Desidentificación con la existencia
Cuando la no-dualidad existencial comienza a estabilizarse, la existencia se toma con ligereza. La experiencia del momento presente (la existencia misma) no se ve como algo último y real. Empiezas a aceptar que incluso la existencia surge y desaparece. No hay un «tú» que esté «aquí» y «ahora»; ni siquiera hay realmente un «aquí» o un «ahora». Pero todo está bien, y de hecho es bastante impresionante.
Empezamos a permitir que la existencia, en sí misma, surja y desaparezca sin apego. Empezamos a disfrutar incluso del juego de la destrucción total y la recreación. Nada existe, pero ya no da miedo; simplemente es lo que es.
Reflexiones finales sobre los tipos de no-dualidad
Estos cinco tipos de no-dualidad—perceptiva, conceptual, diferencial, operativa y existencial—trazan la progresión hacia una mayor profundidad a través de la estructura de la experiencia. Cada nivel revela lo que el anterior daba por sentado. Cada desmoronamiento o colapso de la dualidad deja al descubierto una división más fundamental que antes había permanecido invisible.
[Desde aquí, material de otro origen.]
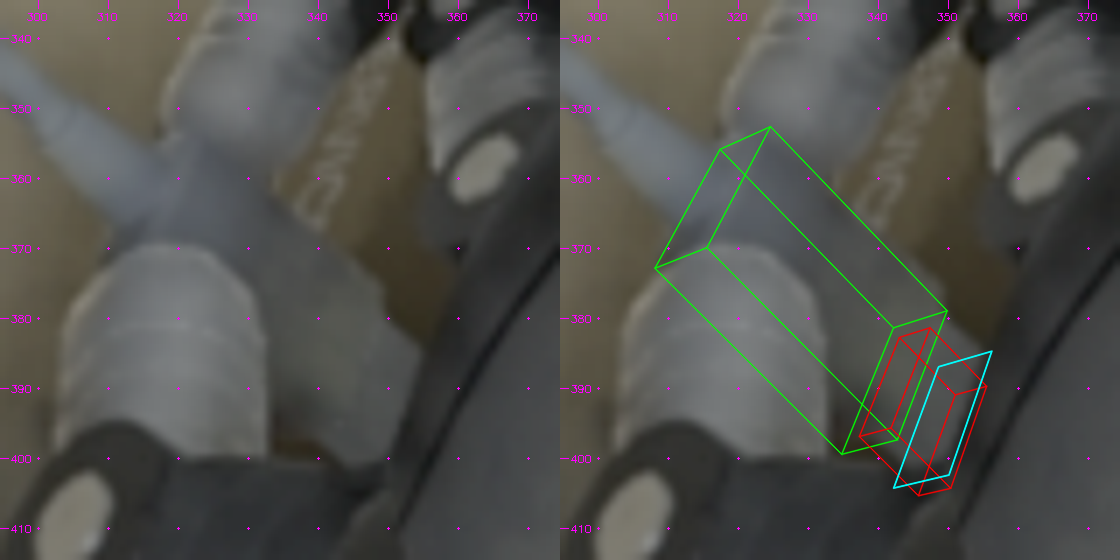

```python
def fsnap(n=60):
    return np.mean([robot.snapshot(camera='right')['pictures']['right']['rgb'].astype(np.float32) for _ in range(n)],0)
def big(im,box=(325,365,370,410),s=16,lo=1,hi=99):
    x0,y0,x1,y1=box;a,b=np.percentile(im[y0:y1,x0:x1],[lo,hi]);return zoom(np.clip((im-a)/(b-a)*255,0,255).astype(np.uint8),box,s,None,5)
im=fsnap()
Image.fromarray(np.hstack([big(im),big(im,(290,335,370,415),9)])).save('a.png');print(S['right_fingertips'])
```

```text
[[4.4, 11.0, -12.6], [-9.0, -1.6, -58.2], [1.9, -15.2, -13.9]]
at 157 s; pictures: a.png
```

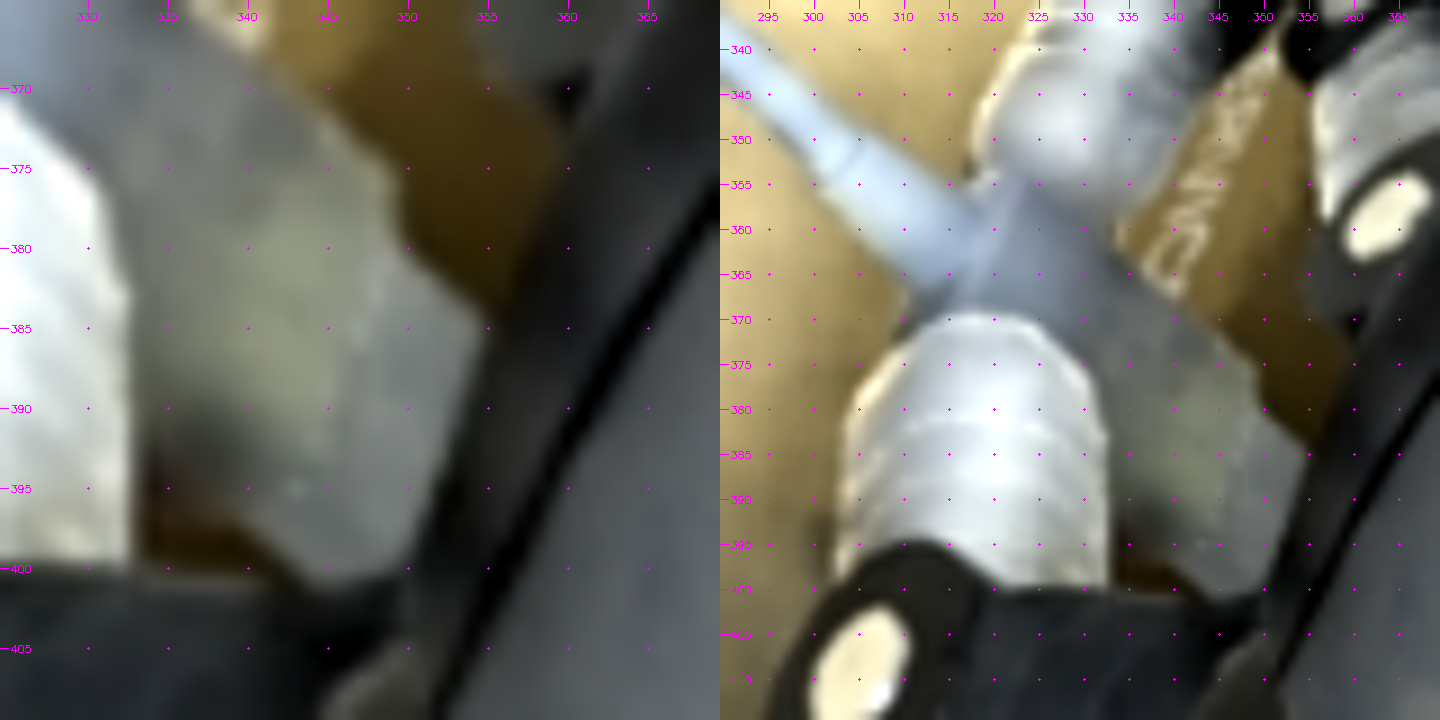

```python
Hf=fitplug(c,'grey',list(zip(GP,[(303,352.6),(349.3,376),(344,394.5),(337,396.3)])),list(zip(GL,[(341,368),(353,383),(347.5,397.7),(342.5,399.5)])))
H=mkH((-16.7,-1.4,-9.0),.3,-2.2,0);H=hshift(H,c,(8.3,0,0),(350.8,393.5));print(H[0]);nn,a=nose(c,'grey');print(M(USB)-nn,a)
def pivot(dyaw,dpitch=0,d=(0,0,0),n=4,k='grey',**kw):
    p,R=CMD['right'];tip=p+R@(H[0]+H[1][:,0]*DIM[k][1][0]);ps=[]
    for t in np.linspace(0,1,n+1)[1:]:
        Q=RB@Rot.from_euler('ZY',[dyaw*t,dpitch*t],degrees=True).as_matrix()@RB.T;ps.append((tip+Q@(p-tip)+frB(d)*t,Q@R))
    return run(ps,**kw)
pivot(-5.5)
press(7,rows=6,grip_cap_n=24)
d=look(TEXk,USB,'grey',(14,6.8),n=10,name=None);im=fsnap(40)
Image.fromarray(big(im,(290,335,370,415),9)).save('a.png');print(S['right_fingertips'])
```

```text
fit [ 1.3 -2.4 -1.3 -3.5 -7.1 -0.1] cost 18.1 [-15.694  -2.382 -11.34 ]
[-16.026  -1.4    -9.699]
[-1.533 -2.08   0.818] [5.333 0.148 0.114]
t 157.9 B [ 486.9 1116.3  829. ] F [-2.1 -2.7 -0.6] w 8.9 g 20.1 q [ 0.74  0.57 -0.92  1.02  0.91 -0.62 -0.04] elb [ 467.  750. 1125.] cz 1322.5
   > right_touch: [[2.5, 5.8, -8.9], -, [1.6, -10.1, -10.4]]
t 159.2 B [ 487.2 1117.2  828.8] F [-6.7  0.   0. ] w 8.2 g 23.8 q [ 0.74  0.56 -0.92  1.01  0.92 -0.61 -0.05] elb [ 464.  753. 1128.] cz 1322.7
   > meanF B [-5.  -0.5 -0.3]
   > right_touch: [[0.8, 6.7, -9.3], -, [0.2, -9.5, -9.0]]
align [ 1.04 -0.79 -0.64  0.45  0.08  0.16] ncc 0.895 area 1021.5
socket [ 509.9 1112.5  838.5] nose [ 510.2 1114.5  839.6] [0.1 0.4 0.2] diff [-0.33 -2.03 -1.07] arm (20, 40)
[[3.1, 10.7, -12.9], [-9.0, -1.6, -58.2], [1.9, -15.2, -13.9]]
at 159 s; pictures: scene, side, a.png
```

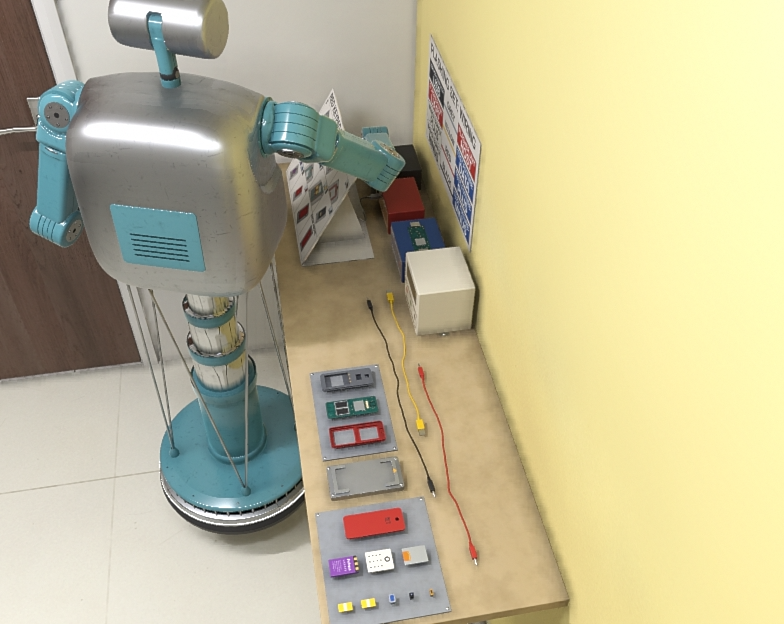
Cada persona puede estabilizarse en una profundidad diferente. Lo valioso de este marco es que explica por qué enseñanzas que no tenían sentido en una etapa se vuelven de repente obvias en otra. Por qué alguien puede experimentar un despertar profundo y seguir sintiendo que algo más profundo le llama. Por qué las descripciones de la realización pueden parecer contradictorias cuando en realidad apuntan a diferentes niveles del mismo proceso.
El recorrido por estos tipos de no-dualidad no consiste en acumular más experiencias ni en alcanzar un destino final. Se trata del desmoronamiento progresivo de la existencia misma. Cada etapa elimina algo falso. Y esa eliminación va revelando capas cada vez más profundas de lo artificial, hasta que no queda nada.